Oceanic ridges are chains of volcanoes located along the boundary between two diverging oceanic plates. New oceanic crust is formed along the ridges as two oceanic plates move apart. Where the rate of plate formation is rapid, older crust is quickly pushed out of the way and only small volcanic vents form. Where the spreading rate is slower, volcanic eruptions may form large volcanoes.

Subduction zones are areas in which oceanic plates are overridden by continental plates, forcing the heavier oceanic crust deep enough to be melted and recycled as second generation magma. Because the size of Earth is constant, the amount of oceanic crust consumed by subduction zones must be approximately equal the amount produced along mid-ocean ridges. The volcanoes of the western coast of North and South America, Indonesia, the Philippines, Japan, Kamchatka, and Alaska all sit atop subduction zones and collectively comprise the Ring of Fire.

Some volcanoes form above hot spots far from the edges of tectonic plates, and are known as intraplate volcanoes. A hot spot is an upwelling of magma from far beneath the Earth's crust, caused by a disturbance at the boundary between the solid mantle and the liquid outer core of Earth's interior. Hot spots are, compared to mid-ocean ridges or subduction zones, relatively small and isolated features. Well known intraplate hot spot volcanoes include the Hawaiian Islands, the Jemez Mountains and Capulin volcanic field of New Mexico, and the volcanoes that produced volcanic rocks throughout the Yellowstone region of Wyoming.

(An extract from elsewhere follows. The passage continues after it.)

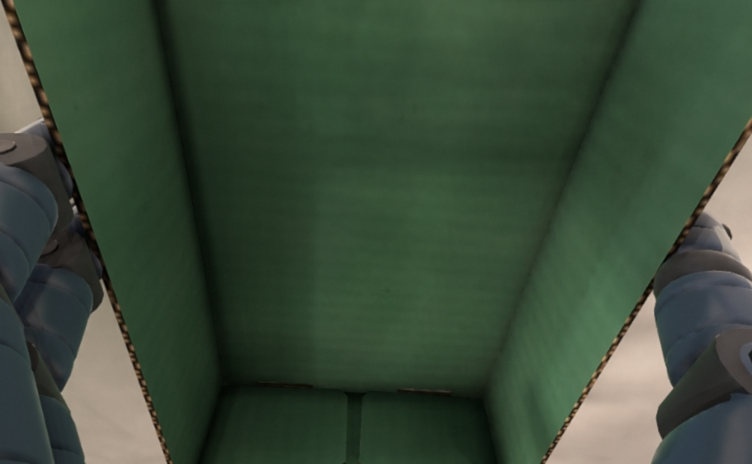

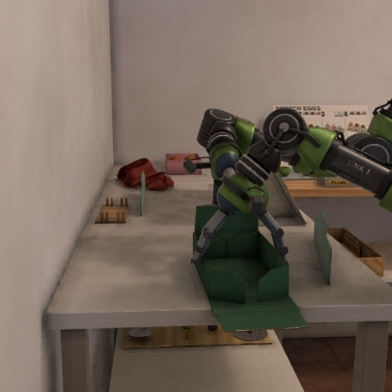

Hot spots provide information about the rates and directions of movement of tectonic plates over geologic time scales. When magma from a hot spot rises from the lower mantle and through the lithospheric plate, a volcano forms on the surface. The plate continues to move over the stationary hot spot and eventually produces a chain of volcanoes that increase in age away from the hot spot and show the direction of plate movement. The Hawaiian Islands mark the track of a hot spot, over which the Pacific Plate has moved in a northwesterly direction, toward Japan. Likewise, the volcanic rocks of the Snake River Plain in southern Idaho recorded the progress of the North American plate as it moved over the Yellowstone hot spots.